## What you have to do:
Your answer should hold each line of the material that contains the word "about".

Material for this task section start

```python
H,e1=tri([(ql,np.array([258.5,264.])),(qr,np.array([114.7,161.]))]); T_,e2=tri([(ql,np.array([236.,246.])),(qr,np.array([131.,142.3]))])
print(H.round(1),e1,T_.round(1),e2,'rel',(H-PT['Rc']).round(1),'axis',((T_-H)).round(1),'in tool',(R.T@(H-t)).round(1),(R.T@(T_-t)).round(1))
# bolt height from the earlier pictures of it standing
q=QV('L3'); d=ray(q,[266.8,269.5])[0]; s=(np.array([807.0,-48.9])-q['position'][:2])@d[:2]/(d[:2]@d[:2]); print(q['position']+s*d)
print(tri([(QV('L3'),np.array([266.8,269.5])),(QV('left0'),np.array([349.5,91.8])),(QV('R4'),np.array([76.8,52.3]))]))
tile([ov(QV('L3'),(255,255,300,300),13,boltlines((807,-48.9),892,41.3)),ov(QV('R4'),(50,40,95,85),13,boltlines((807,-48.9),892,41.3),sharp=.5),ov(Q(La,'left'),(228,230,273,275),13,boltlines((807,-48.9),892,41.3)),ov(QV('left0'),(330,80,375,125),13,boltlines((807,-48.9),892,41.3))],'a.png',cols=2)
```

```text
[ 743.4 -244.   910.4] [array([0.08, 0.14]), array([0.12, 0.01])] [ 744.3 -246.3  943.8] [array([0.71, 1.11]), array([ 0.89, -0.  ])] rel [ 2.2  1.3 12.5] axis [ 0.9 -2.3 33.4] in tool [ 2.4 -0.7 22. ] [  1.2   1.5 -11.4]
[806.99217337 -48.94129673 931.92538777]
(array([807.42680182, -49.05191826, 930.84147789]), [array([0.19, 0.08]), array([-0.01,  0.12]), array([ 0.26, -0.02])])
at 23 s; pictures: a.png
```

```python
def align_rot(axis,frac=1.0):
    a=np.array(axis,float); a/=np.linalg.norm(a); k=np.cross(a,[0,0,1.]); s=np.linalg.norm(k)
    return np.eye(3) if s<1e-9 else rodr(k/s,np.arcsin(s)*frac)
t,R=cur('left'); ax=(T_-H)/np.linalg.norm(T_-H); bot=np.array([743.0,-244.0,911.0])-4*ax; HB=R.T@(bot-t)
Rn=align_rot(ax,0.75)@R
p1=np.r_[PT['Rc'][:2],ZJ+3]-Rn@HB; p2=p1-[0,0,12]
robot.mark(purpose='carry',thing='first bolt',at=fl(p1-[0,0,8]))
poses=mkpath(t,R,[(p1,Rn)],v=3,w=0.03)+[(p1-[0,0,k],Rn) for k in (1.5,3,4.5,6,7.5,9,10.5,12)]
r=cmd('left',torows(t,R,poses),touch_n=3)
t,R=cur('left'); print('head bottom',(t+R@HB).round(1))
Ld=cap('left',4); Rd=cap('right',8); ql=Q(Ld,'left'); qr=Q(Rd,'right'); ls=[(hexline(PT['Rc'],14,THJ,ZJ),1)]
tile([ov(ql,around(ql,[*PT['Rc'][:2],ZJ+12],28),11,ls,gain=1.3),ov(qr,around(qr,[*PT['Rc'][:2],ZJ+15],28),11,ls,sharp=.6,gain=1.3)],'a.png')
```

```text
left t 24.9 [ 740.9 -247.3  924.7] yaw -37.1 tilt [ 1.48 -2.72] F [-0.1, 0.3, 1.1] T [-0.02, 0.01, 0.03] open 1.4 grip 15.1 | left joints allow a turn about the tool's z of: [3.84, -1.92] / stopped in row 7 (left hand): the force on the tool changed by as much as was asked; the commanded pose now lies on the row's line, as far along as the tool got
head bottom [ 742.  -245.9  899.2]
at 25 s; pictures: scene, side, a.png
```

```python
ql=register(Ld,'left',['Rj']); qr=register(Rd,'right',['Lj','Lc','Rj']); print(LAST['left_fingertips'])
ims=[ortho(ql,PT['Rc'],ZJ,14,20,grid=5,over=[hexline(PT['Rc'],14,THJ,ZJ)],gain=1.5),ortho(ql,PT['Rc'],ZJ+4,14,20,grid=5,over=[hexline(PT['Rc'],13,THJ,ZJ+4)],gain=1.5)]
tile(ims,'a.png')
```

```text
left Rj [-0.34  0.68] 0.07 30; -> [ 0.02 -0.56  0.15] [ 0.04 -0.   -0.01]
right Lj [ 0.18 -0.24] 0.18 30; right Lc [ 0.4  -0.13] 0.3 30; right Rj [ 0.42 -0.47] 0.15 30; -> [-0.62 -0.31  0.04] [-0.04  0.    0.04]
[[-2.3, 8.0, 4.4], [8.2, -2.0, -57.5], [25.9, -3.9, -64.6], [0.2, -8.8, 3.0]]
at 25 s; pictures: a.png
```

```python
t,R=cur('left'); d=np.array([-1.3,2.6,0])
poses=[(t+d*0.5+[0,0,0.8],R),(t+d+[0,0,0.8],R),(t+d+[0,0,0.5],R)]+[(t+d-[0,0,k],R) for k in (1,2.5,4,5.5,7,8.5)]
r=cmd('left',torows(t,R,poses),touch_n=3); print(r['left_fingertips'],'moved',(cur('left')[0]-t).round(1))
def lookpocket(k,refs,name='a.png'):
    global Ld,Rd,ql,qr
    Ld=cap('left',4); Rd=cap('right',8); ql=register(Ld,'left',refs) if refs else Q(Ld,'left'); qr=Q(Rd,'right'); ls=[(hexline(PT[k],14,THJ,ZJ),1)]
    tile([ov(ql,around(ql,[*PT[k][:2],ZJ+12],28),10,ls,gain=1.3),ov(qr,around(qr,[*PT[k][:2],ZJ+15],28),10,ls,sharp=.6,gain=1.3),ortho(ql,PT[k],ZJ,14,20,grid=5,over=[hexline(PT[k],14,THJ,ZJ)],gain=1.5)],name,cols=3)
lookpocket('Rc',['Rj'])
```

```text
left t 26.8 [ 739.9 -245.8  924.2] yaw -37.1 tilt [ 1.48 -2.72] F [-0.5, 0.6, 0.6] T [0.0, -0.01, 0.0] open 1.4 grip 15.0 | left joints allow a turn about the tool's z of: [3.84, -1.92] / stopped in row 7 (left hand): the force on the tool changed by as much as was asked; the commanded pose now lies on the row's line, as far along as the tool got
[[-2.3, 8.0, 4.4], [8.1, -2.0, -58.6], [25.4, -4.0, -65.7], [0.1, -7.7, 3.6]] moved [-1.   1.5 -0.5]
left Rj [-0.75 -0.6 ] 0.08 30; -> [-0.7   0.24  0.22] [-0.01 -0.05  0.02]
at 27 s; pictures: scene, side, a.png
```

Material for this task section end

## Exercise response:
left t 24.9 [ 740.9 -247.3  924.7] yaw -37.1 tilt [ 1.48 -2.72] F [-0.1, 0.3, 1.1] T [-0.02, 0.01, 0.03] open 1.4 grip 15.1 | left joints allow a turn about the tool's z of: [3.84, -1.92] / stopped in row 7 (left hand): the force on the tool changed by as much as was asked; the commanded pose now lies on the row's line, as far along as the tool got
left t 26.8 [ 739.9 -245.8  924.2] yaw -37.1 tilt [ 1.48 -2.72] F [-0.5, 0.6, 0.6] T [0.0, -0.01, 0.0] open 1.4 grip 15.0 | left joints allow a turn about the tool's z of: [3.84, -1.92] / stopped in row 7 (left hand): the force on the tool changed by as much as was asked; the commanded pose now lies on the row's line, as far along as the tool got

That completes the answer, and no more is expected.